Table 2. Direct Comparison of Best Response by RECIST Criteria Versus Ablation at 12 Months
Abbreviations: CR, complete response; EASL, European Association for the Study of the Liver; PR, partial response, RECIST, Response Evaluation Criteria In Solid Tumors; SD, standard deviation.
Successful Bridge to Transplantation
Now that the patient selection criteria and safety profile of this technique have been established in the phase 1 portion of the trial,14 the short-term and long-term outcomes continue to be evaluated in phase 2. This technique is unique from all other therapeutic options in that it is noninvasive. This is an important consideration because the population of patients with cirrhosis and HCC is an overall medically compromised population that is at high risk for complications from invasive procedures.

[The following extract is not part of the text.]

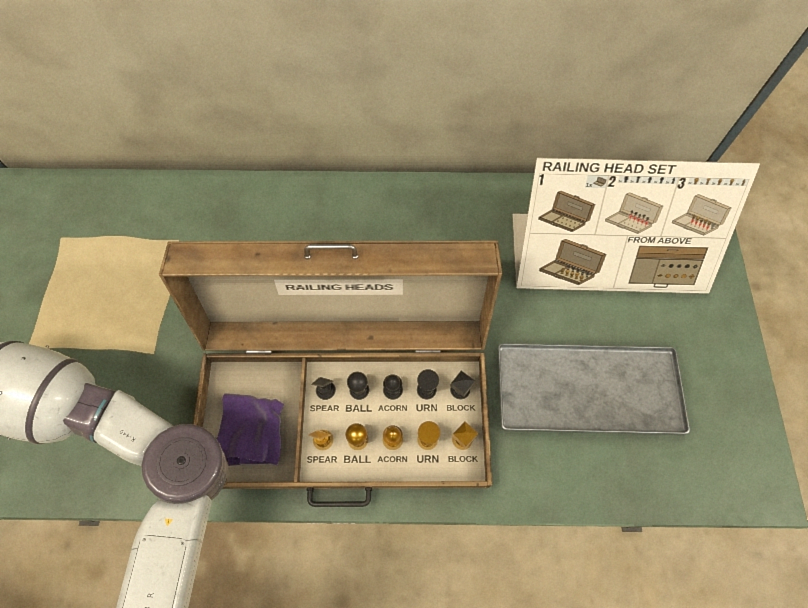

Although the study only enrolled patients who were ineligible for transplantation at the time of study entry, we successfully bridged 8 of the 26 patients to transplantation. Because of prolonged wait times on transplantation lists, the incidence of disease progression while listed for organ transplantation ranges from 10% to 23%.5, 25 With further study of outcomes in the phase 2 portion of the trial, we may be able to offer SBRT as a bridge to transplantation in transplantation-eligible patients as well.

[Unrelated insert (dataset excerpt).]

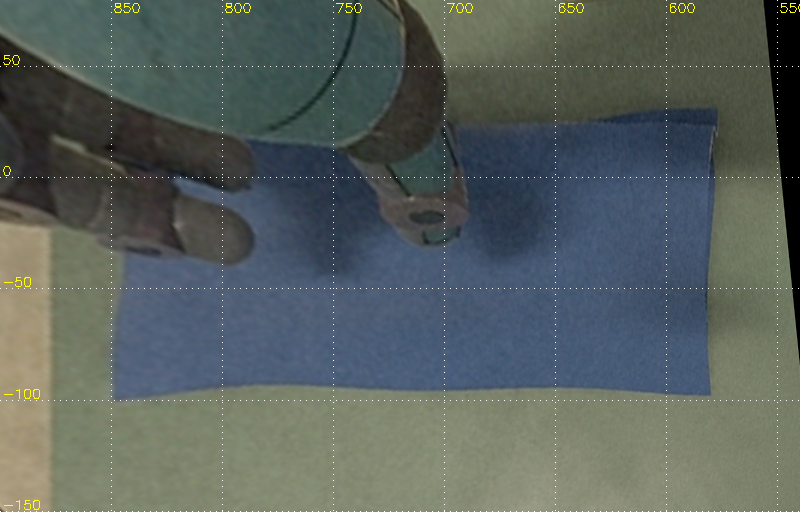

SBRT is a very effective and well tolerated therapy for patients with HCC in the context of well-compensated liver disease. Axial bidimensional (RECIST) criteria are not useful in assessing early (1 month-3 months) response to therapy. This is partly because peritumoral hypervascular response to therapy makes exact tumor size measurements difficult in the initial months after SBRT. The overall best radiological response rate (CR + PR) is 73% at 12 months. Importantly, only 1 patient failed marginal to the treated area, but was successfully bridged to transplantation. Reduced vascularity or nonenhancement on imaging, a sign consistent with tumor necrosis, may be a more useful indicator than size reduction in evaluating HCC response to SBRT in the first 6 to 12 months, supporting recently confirmed EASL criteria.
We gratefully acknowledge Deborah S. MacDougall for her assistance in preparing this manuscript.